PLASTIC POLLUTION: Single-use plastics banned from city hall, public parks

The city government of Iloilo is waging war against plastic pollution. Aside from prohibiting the use of non-biodegradable plastic bags, it has now banned from city hall single-use plastics such as plastic cups, drinking straws, stirrers, and utensils.
The city government of Iloilo is waging war against plastic pollution. Aside from prohibiting the use of non-biodegradable plastic bags, it has now banned from city hall single-use plastics such as plastic cups, drinking straws, stirrers, and utensils.

ILOILO City – Mayor Jerry Treñas has banned single-use plastics from city hall and public parks.

Single-use plastic items “pollute waterways, kill marine life and contribute to our country’s increasing solid waste,” he pointed out in a memorandum order.

The prohibition, Treñas added, was in line with the city government’s “solid waste avoidance and minimization strategy.”
His memo was addressed to all city government departments and offices and city hall employees.
It was issued after the National Solid Waste Management Commission (NSWMC) came out with Resolution No. 1363-2020 directing the Department of Environment and Natural Resources (DENR) to prepare and implement specific guidelines that would ban single-use plastics in all offices of government. 

The ban would cover cups less than 0.2 millimeter thick, drinking straws, stirrers, plastic utensils, “labo” or thin and translucent plastic bags and thin-filmed sando bags under 15 microns.

Emphasizing the need to curb plastic pollution, Treñas noted the considerable volume of plastic thrash regularly being collected from the Iloilo Esplanade and public plazas.
“Kadamo gid sang basura dira pirmi nga ginatipon,” he said.
The City Environment and Natural Resources Office will enforce the ban.

The United Nations has estimated that land-based sources, including plastic waste that has been blown into rivers and creeks by wind, are responsible for 80 percent of the world’s marine debris.

Treñas’ memo was not the first time the city government moved to ban plastic materials.

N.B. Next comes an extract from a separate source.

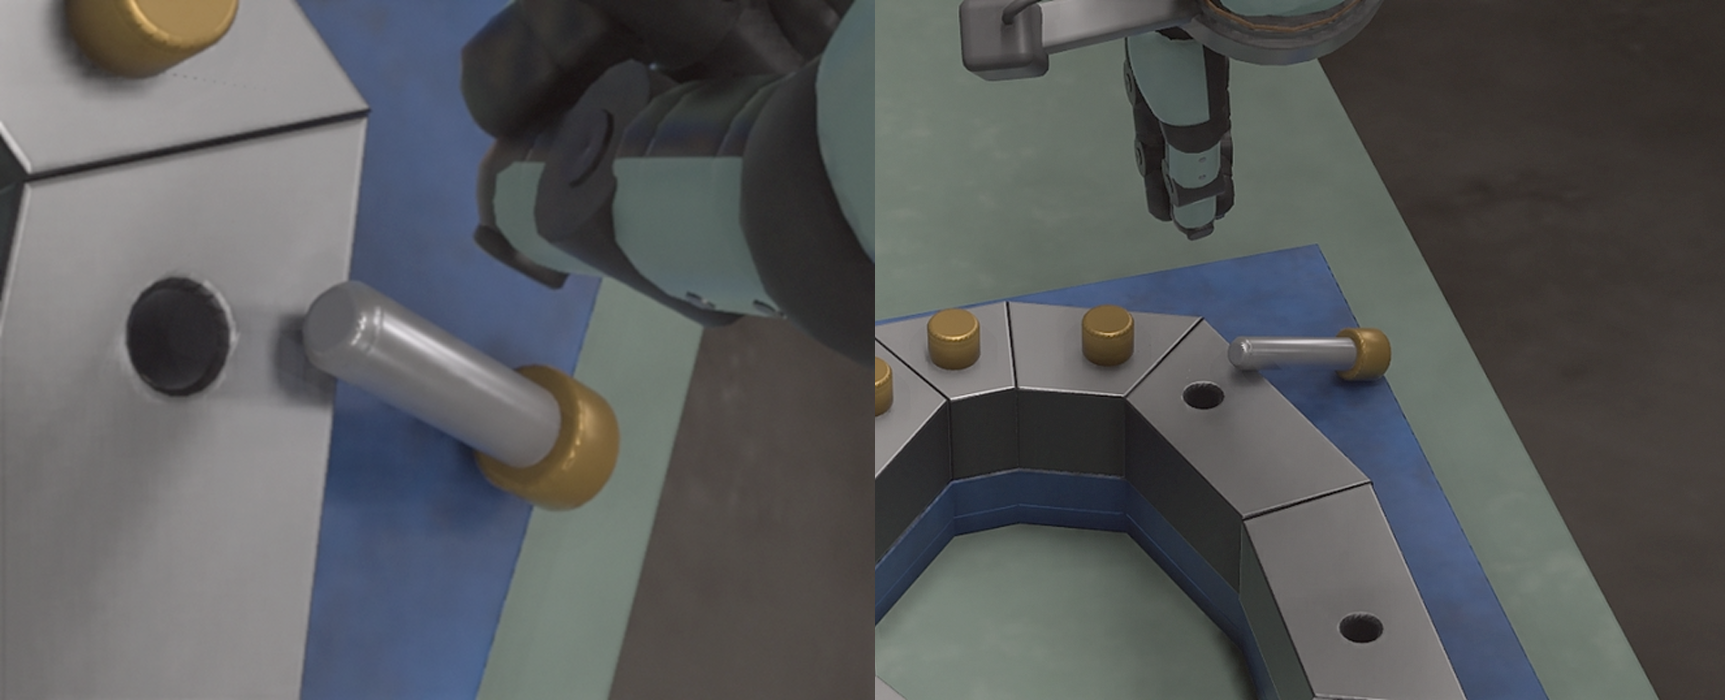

In July 2017 the city government then under Mayor Jed Patrick Mabilog started enforcing Regulation Ordinance No. 2013-403 that prohibited the use of non-biodegradable plastic bags.

The ordinance was actually approved on Oct. 8, 2013 yet but establishments were given four years to gradually comply.

Under the ordinance, violators would be penalized with a P500 fine and the confiscation of non-biodegradable plastics on first offense; P700 fine, confiscation of non-biodegradable plastic bags and suspension of business permit for one week on second offense; and P1,000 fine, confiscation of plastic bags and cancellation of business permit on third offense.

“No establishment, ambulant or itinerant vendors, market vendors, and the like shall utilize or provide plastic bags as packaging material to customers,” read part of the ordinance.

Covered by the ordinance were sari-sari (variety) stores, market vendors, hawkers or bolanteros, supermarkets, department stores/malls, groceries or restaurants, canteens, fast-food chains, bakeries, coffee shops, hotels, catering services, and other similar establishments.

However, the ordinance permits some items with no handles, holes or strings to be packed in plastic bags, provided the wrappers do not exceed 8 inches in width and 12 inches in length in its unexpanded form.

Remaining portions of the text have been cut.